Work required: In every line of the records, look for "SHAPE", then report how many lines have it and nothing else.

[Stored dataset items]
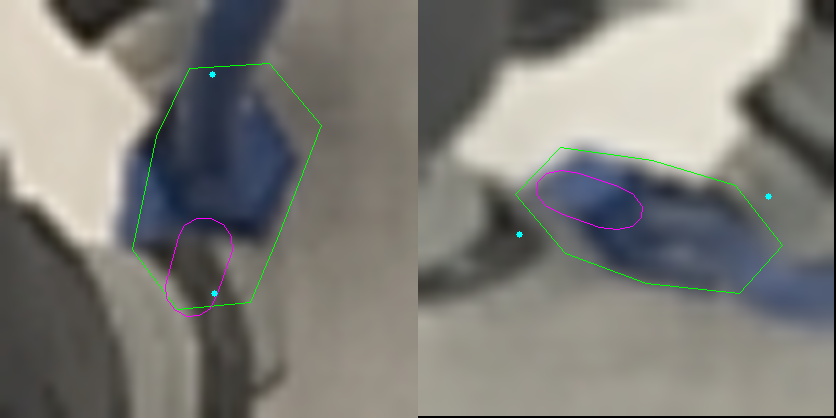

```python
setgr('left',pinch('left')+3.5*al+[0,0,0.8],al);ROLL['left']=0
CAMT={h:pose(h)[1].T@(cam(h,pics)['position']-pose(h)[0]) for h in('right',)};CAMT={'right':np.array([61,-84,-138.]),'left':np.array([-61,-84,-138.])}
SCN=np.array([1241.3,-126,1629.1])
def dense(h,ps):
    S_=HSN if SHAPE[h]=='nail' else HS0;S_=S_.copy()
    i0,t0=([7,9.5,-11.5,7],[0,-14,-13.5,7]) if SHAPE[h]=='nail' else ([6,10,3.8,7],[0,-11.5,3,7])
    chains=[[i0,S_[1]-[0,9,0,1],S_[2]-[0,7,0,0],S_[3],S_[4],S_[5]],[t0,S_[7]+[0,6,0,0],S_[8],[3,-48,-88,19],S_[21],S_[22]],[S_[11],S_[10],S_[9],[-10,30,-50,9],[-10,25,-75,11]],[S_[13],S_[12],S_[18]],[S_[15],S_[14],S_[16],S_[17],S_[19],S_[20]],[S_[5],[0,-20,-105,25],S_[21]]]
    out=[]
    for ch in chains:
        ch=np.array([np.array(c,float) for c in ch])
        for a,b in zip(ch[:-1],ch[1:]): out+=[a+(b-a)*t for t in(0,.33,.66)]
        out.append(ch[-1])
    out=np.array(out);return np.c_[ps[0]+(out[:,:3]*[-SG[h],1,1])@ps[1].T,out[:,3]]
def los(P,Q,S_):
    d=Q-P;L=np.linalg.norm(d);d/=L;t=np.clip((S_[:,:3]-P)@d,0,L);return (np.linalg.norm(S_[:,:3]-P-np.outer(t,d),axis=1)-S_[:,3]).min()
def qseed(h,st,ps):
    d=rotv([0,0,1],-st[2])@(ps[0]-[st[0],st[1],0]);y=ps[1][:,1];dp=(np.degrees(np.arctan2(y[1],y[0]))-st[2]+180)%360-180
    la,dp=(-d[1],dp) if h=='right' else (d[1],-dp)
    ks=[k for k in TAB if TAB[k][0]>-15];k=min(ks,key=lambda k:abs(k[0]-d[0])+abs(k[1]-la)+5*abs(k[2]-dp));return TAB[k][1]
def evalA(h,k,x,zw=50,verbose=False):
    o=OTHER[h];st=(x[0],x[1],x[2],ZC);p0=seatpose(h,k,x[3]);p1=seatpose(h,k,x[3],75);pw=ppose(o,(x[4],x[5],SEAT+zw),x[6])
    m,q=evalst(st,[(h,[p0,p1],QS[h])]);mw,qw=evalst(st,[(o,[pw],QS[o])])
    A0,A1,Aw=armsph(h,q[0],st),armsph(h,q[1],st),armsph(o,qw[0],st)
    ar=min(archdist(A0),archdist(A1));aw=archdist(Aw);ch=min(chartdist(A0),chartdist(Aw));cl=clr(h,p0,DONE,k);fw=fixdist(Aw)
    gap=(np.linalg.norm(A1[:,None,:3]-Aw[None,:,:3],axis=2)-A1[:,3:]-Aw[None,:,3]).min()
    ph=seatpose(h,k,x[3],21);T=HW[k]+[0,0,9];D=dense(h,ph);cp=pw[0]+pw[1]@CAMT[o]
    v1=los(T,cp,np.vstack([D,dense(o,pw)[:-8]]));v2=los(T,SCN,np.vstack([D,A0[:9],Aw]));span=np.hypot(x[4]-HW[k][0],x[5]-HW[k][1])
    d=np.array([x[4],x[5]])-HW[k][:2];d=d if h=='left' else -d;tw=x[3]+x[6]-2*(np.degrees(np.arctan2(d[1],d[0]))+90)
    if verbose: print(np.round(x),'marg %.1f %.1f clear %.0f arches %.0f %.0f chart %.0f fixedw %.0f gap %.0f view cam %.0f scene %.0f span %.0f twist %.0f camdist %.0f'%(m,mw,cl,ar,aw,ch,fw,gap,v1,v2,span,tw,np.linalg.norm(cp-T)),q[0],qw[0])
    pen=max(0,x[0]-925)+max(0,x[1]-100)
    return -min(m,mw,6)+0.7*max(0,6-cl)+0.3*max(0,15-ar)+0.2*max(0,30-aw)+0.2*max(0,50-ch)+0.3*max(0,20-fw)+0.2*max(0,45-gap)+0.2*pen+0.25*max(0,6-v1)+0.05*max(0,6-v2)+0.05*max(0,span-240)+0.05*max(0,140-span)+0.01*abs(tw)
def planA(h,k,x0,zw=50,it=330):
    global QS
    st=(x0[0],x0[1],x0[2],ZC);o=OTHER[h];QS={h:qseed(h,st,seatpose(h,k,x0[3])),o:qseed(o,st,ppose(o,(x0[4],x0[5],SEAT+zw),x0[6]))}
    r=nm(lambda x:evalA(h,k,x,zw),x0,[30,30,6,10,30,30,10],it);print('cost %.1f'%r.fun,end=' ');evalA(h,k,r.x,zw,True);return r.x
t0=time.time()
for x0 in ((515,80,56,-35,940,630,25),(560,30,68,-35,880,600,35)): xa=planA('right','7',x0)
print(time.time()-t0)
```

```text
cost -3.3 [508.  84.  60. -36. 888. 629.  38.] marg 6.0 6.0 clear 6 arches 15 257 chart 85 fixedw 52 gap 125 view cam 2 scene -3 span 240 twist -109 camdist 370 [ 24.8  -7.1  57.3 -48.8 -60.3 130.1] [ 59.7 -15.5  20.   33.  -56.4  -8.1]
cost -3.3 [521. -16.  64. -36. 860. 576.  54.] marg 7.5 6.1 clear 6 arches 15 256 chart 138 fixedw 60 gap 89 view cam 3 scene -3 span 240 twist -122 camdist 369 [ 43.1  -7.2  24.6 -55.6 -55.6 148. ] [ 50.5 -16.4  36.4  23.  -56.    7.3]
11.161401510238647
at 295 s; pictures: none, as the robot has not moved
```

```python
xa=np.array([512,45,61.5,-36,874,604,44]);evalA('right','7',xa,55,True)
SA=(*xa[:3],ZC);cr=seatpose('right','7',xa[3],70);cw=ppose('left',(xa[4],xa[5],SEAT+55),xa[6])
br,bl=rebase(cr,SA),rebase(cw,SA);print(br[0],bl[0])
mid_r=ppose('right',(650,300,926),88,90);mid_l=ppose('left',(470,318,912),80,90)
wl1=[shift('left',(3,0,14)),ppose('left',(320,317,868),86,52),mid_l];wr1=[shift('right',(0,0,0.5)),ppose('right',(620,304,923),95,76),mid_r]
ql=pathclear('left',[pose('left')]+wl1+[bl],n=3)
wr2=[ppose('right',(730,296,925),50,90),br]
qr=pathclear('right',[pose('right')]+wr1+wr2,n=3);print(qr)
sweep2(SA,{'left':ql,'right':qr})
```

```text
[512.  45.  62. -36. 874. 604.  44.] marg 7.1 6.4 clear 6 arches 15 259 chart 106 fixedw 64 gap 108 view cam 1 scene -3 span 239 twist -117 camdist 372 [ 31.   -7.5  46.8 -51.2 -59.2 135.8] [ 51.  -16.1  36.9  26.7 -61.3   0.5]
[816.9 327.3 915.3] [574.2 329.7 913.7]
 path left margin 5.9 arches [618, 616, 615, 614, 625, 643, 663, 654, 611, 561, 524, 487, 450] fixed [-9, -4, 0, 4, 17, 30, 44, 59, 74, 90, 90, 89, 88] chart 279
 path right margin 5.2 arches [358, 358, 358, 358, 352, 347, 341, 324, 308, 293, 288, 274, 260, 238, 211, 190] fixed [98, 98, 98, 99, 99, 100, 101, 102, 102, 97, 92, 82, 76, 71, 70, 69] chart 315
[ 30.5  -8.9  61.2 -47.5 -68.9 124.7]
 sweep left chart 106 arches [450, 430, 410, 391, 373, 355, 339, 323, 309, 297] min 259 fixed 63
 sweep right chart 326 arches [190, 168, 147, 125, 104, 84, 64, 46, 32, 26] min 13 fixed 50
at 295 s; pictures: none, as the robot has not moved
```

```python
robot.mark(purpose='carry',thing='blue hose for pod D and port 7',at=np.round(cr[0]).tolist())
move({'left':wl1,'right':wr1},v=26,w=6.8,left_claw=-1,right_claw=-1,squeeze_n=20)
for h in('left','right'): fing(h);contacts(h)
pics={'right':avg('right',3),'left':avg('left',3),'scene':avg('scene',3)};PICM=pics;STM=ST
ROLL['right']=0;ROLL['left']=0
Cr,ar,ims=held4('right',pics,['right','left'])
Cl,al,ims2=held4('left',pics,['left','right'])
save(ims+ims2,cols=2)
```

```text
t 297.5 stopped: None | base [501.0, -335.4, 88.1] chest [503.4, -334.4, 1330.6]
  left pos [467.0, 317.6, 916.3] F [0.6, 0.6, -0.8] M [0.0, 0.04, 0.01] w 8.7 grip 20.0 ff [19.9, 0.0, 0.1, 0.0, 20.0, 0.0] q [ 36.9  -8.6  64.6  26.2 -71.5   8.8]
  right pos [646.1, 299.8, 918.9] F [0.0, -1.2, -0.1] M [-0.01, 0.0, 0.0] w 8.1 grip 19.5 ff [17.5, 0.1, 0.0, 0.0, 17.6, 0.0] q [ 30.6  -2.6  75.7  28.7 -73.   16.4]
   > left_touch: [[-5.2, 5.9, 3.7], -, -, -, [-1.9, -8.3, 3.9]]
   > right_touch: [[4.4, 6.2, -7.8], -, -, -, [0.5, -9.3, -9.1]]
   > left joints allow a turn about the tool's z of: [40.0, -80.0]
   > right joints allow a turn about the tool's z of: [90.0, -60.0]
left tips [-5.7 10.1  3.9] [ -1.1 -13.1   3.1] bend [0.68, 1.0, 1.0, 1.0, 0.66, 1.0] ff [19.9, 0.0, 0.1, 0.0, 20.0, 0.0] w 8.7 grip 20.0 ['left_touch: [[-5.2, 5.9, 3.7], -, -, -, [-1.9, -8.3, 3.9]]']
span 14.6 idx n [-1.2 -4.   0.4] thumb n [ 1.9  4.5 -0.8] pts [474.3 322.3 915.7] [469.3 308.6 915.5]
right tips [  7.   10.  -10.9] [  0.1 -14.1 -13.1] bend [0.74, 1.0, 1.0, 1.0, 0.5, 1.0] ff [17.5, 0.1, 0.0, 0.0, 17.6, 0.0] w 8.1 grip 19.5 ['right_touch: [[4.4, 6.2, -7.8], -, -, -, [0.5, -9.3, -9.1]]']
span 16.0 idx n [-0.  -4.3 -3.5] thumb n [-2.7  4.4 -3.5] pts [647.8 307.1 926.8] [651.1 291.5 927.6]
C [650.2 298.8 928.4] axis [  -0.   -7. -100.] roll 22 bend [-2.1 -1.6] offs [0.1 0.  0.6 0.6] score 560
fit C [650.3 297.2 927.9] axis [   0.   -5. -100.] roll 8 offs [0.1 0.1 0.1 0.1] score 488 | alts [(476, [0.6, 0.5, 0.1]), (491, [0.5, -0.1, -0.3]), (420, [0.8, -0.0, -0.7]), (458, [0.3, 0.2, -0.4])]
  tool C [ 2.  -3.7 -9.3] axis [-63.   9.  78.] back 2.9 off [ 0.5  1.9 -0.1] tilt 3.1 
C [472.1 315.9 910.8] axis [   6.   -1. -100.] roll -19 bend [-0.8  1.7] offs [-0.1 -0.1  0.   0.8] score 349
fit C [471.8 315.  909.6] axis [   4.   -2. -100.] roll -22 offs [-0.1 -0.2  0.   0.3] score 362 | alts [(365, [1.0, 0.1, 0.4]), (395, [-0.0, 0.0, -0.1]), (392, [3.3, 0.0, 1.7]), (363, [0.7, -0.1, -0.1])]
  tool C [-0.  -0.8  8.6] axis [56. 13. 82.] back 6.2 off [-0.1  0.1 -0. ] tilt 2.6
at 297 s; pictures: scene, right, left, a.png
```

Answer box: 2